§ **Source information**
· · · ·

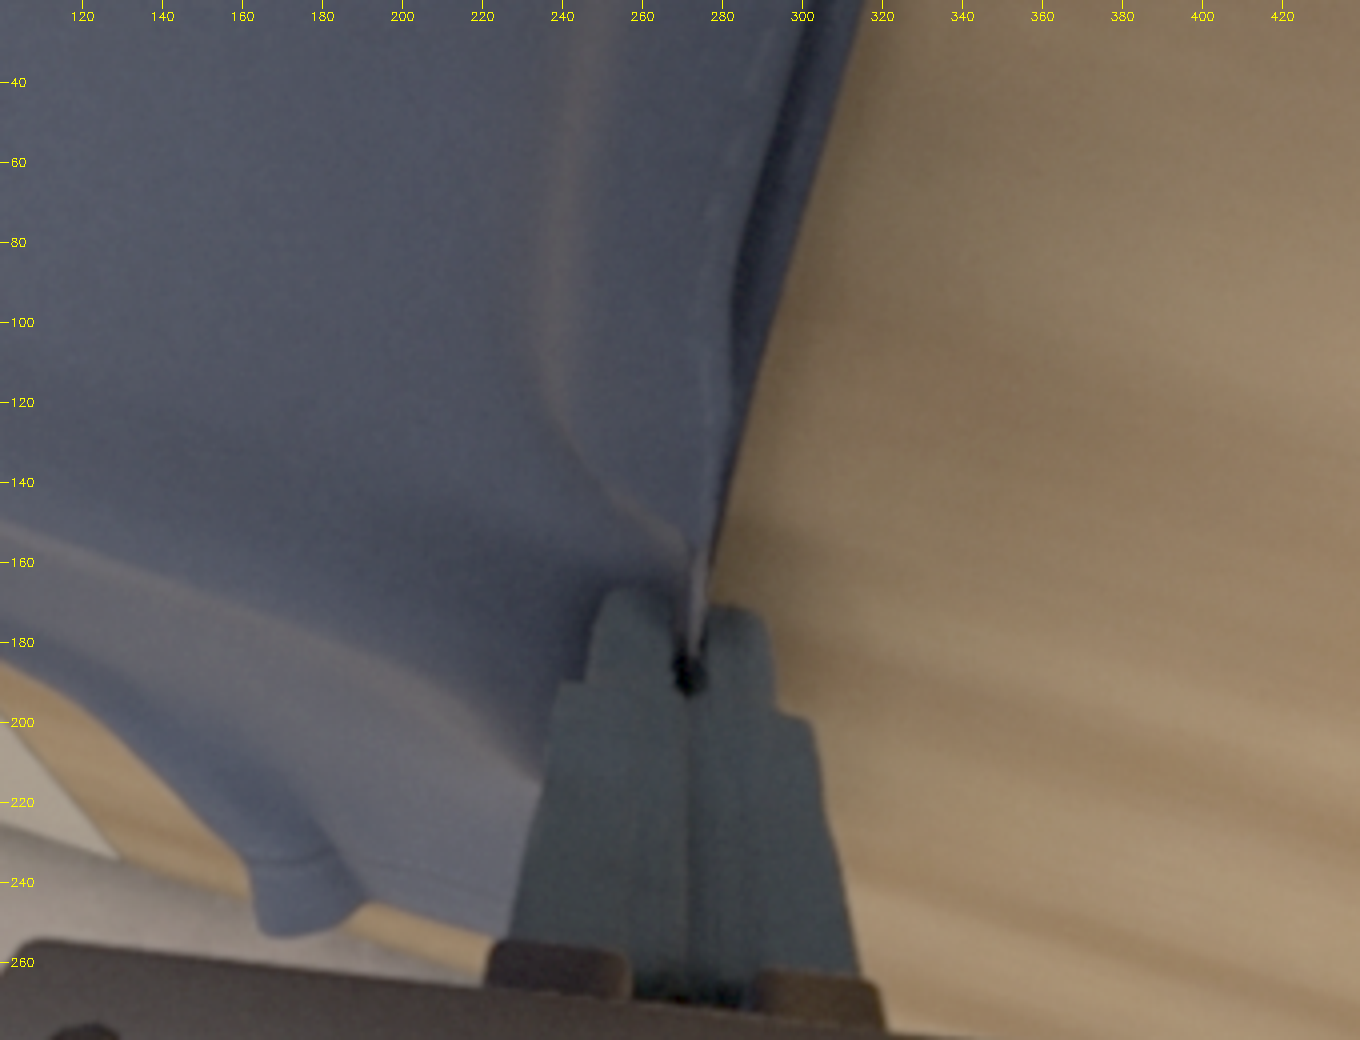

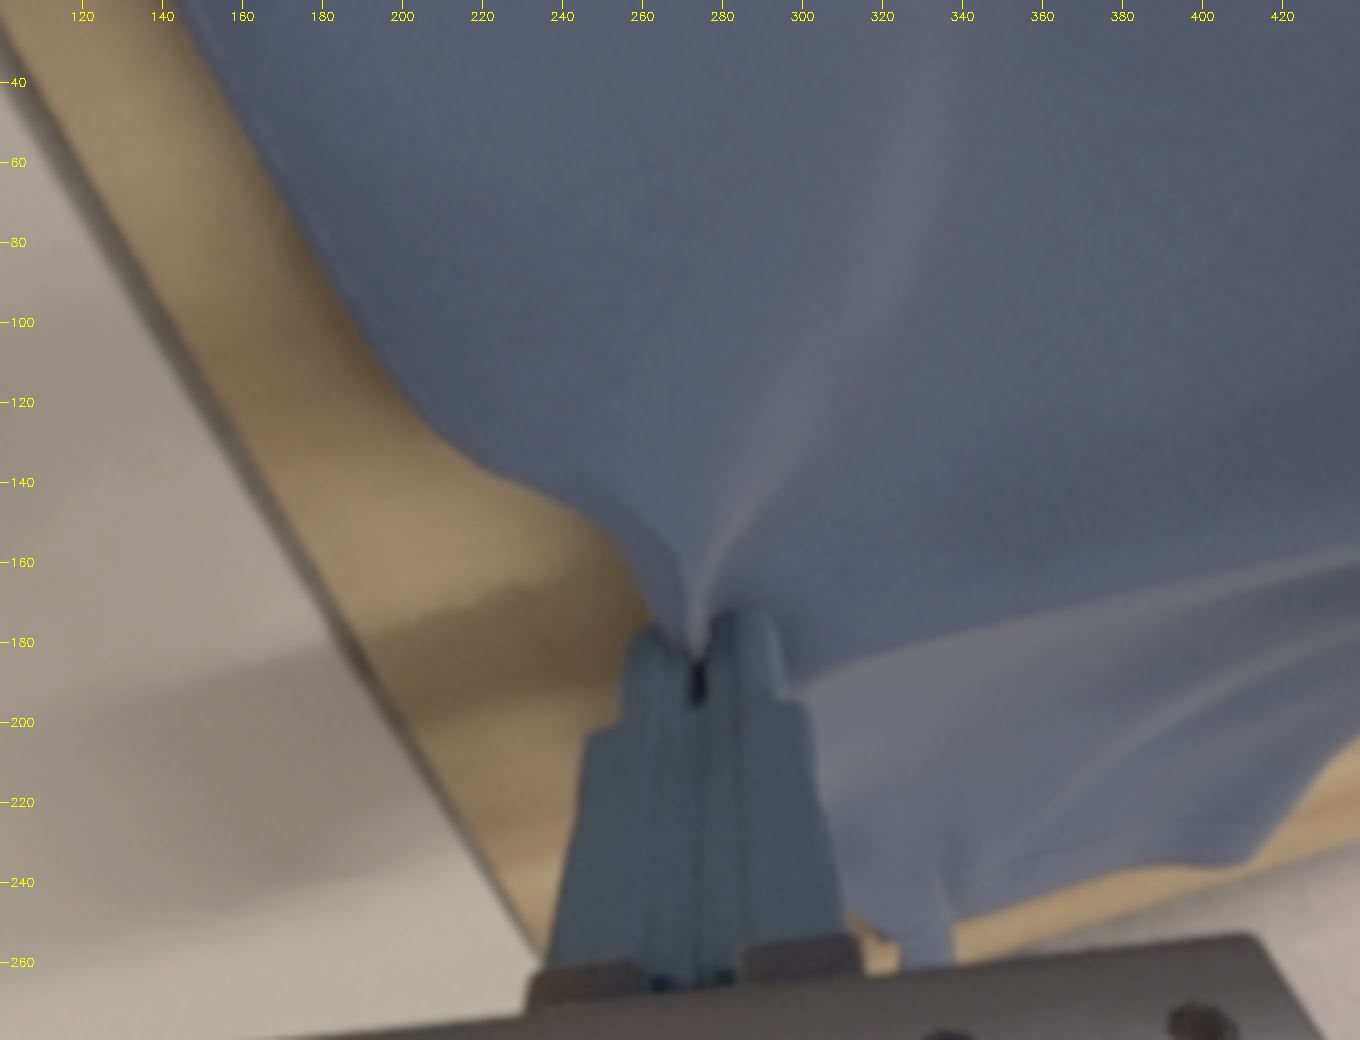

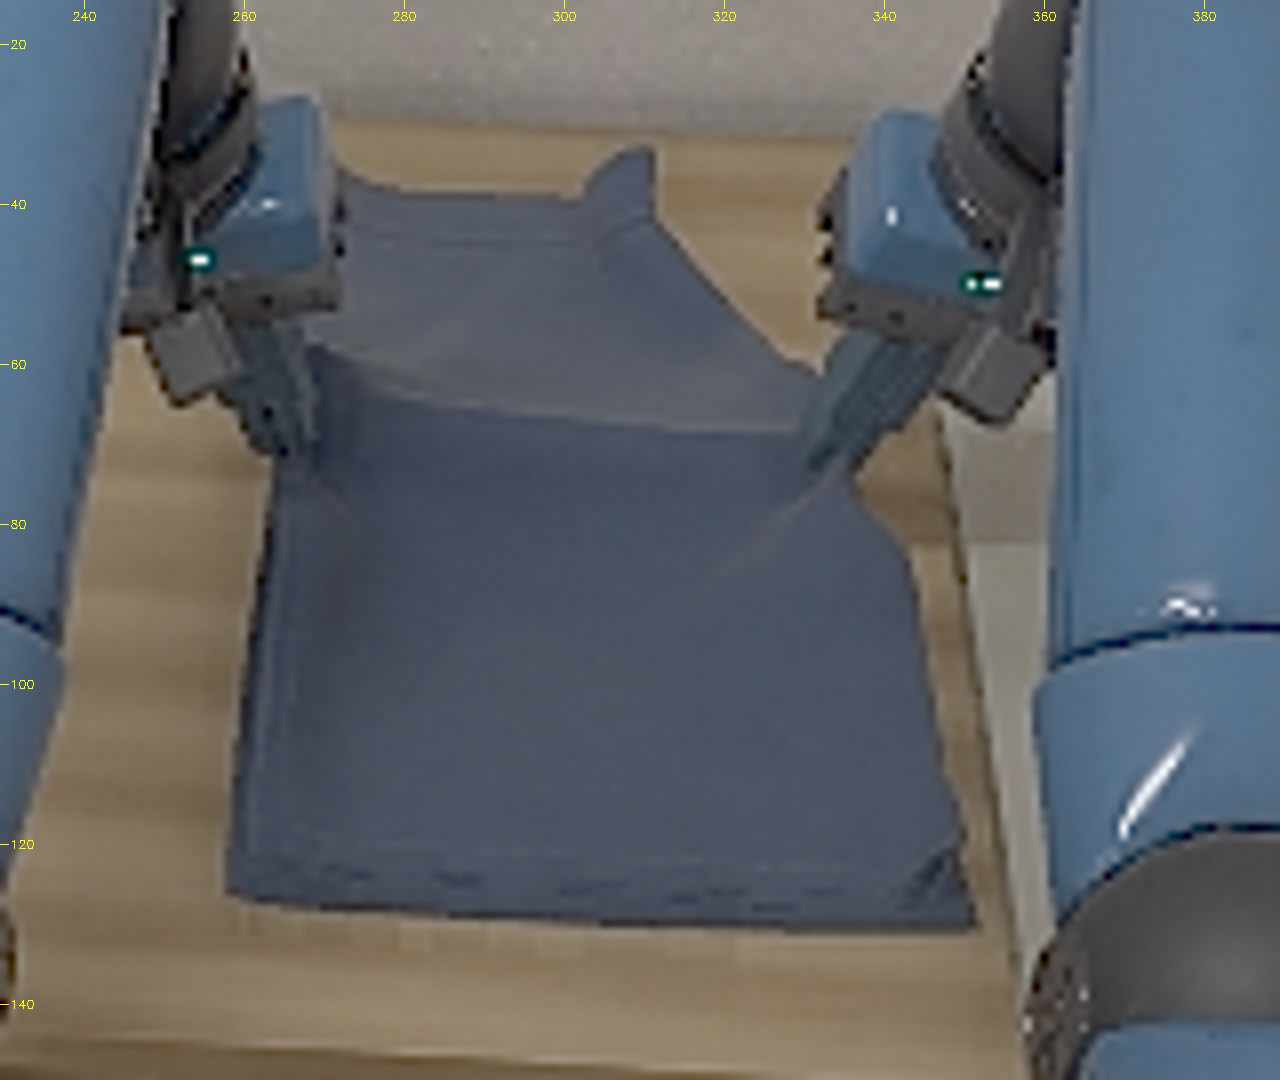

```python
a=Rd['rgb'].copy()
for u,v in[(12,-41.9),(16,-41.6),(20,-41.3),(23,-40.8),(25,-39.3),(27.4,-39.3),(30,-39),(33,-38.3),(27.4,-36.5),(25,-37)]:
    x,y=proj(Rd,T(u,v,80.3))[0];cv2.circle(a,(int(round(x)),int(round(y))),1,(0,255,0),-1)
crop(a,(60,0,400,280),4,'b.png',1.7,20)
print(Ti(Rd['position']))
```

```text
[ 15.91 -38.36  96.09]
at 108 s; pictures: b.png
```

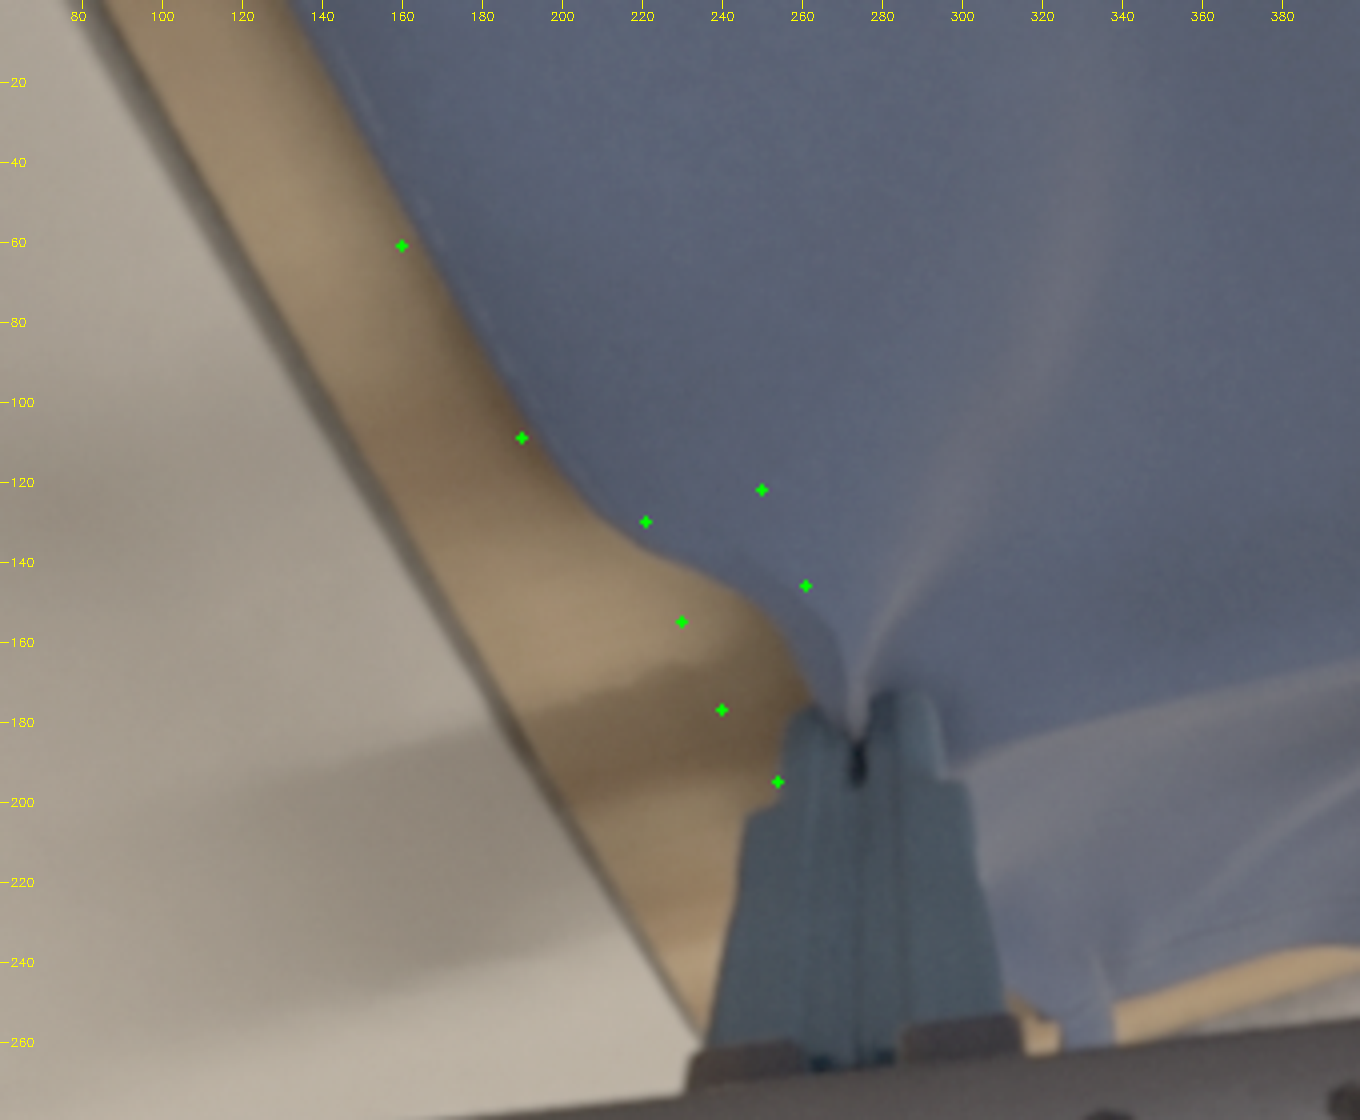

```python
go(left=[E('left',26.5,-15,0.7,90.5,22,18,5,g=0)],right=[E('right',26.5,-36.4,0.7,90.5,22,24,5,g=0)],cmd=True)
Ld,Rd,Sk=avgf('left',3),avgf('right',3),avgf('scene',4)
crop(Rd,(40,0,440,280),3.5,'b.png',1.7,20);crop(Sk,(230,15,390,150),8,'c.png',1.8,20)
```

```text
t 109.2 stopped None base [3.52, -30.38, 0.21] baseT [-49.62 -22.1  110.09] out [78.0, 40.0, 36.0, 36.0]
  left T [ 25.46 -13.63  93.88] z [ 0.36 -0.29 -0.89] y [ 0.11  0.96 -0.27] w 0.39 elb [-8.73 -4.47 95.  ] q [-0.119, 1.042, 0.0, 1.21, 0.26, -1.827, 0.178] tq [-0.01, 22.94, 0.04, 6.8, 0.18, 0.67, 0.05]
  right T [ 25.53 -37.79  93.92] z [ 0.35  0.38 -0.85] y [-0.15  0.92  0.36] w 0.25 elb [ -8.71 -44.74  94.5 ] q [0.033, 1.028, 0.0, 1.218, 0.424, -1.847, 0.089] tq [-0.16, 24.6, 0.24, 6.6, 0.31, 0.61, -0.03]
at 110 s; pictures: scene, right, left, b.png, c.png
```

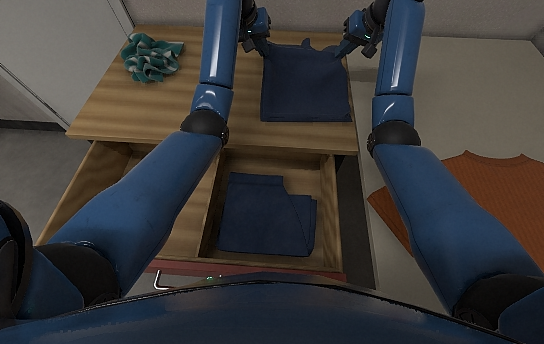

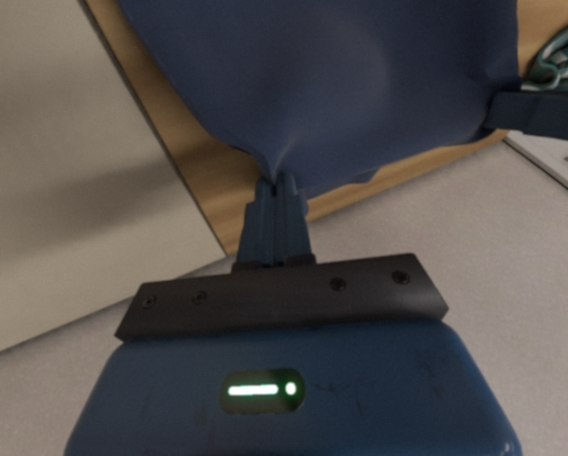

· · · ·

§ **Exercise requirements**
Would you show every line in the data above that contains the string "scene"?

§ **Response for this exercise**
Ld,Rd,Sk=avgf('left',3),avgf('right',3),avgf('scene',4)
at 110 s; pictures: scene, right, left, b.png, c.png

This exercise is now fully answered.